Booksellers have previously spoken of their frustration and despair over the “unfair” rates hikes.
Tim Walker, manager at Walkers Bookshops, said: “We have been selling books since 1972 and I don’t think I’ve ever seen such unprecedented rises in costs [that] I have no control over.” He anticipated that his two premises, in Oakham (East Midlands) and Stamford (Lincolnshire), will have to tackle business rates rises of a third and 50% respectively.
Meanwhile Brett Wolstencroft, manager at Daunt Books, told The Bookseller at the time that the mini-chain felt “trapped” by the situation, and was steeling itself for a 100% rise in rateable value of its Marylebone shop; in effect, a rise of £50,000 annually. “This will have a huge impact and businesses can’t sustain it. We are trapped. Bookshops, more than other businesses, can’t just look at other premises,” he said.
Today (8th March) the independent booksellers The Bookseller spoke to said that it was a “shame” but the new measures introduced by the chancellor would most likely not benefit them.
Wolstencroft said that he suspected “very small” businesses would benefit from the relief, but as a mini-chain, Daunt Books would not see any change.
Ben Millwood-Harris, manager of Artwords, which has shops in Shoreditch and London Fields, agreed. “I don’t think we’ll qualify [for the rates relief]. We’ve got two outlets so I don’t think it will make any difference to us at all," he said. "I do hope it will make a difference for smaller, single outlet bookshops.”
Meanwhile Mike Cherry, national chairman at the Federation of Small Businesses (FSB), welcomed the fact that the chancellor has listened to the small business-led campaign on business rates.
"The £435 million of new money is a direct and much-needed response to those facing astronomical hikes in their business rates," he said. "This immediate relief is vital in the short-term, and action on more frequent revaluations will also help."
However, Helen Dickinson, chief executive of the British Retail Consortium (BRC), was concerned that the new business rate relief measures added “complexity to an already impenetrable system” and called the £435m figure a “drop in the ocean”.
“We hope that the relief measures will help some of those businesses hardest hit by the revaluation, albeit only temporarily,” she said. “However, more short term relief measures continue to add complexity to an already impenetrable system. £435 million is a drop in the ocean compared with the £25 billion a year that the tax raises.
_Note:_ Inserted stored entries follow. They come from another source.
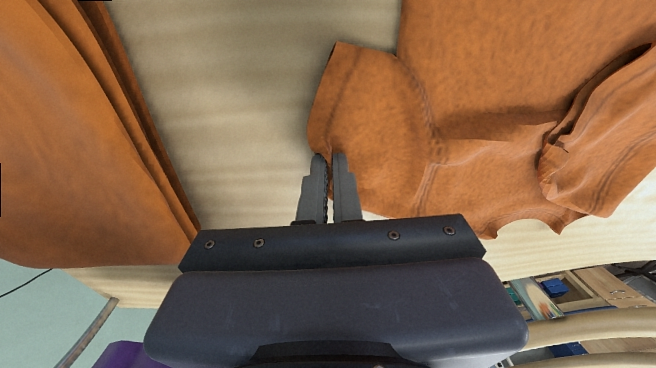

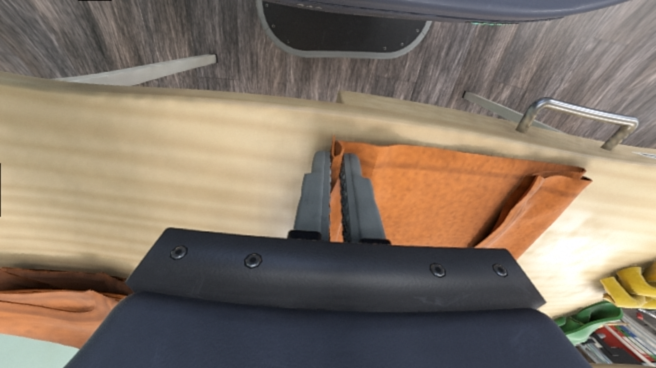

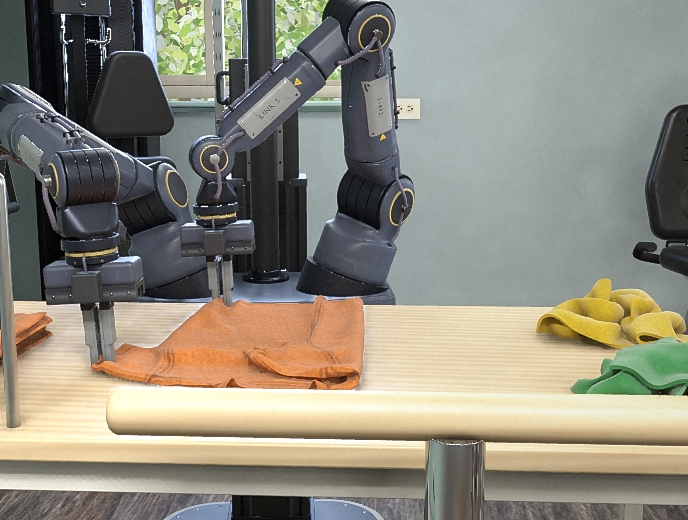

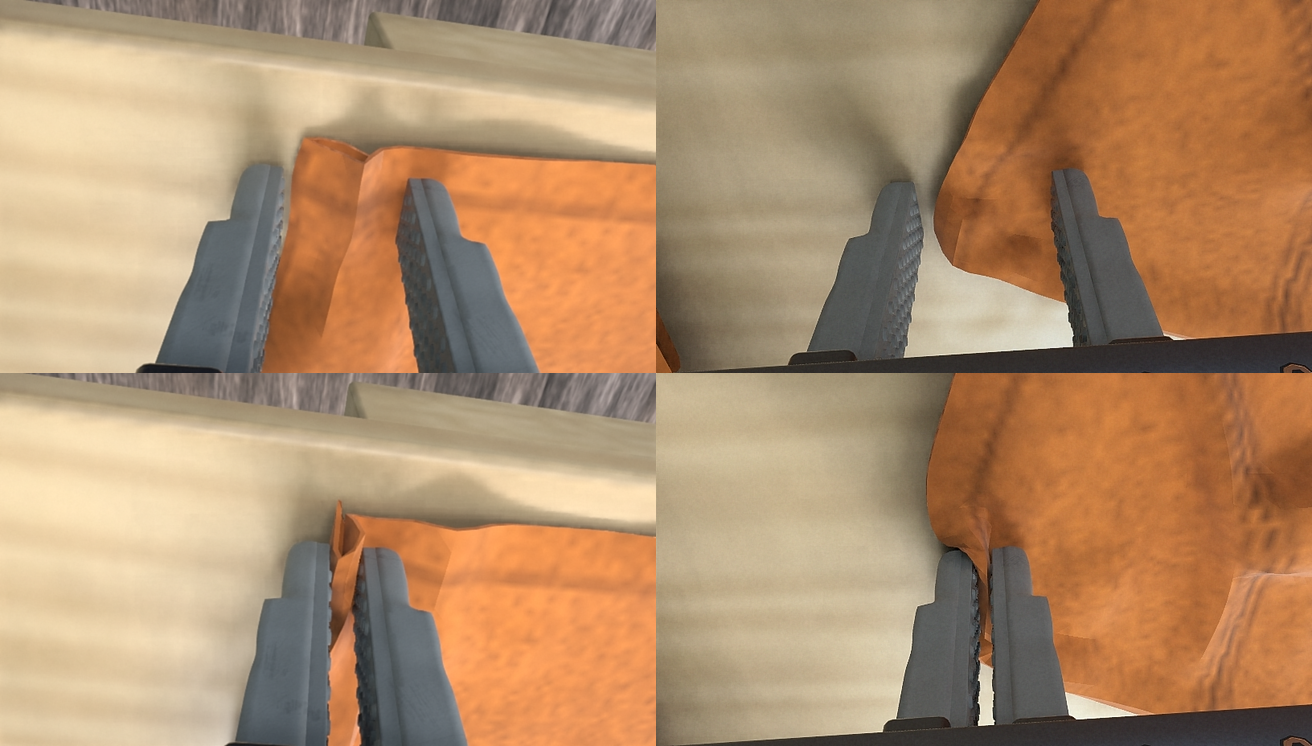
This is yet another sticking plaster on a chronically ill patient – an unsustainable property tax higher here than anywhere in the developed world."
She said the body agreed with Hammond that a business rate review was urgently needed and any new system must be “fit for purpose in the 21st century” and “incorporate business tax in its entirety and not be constrained by the technicality of fiscal neutrality around business rates”.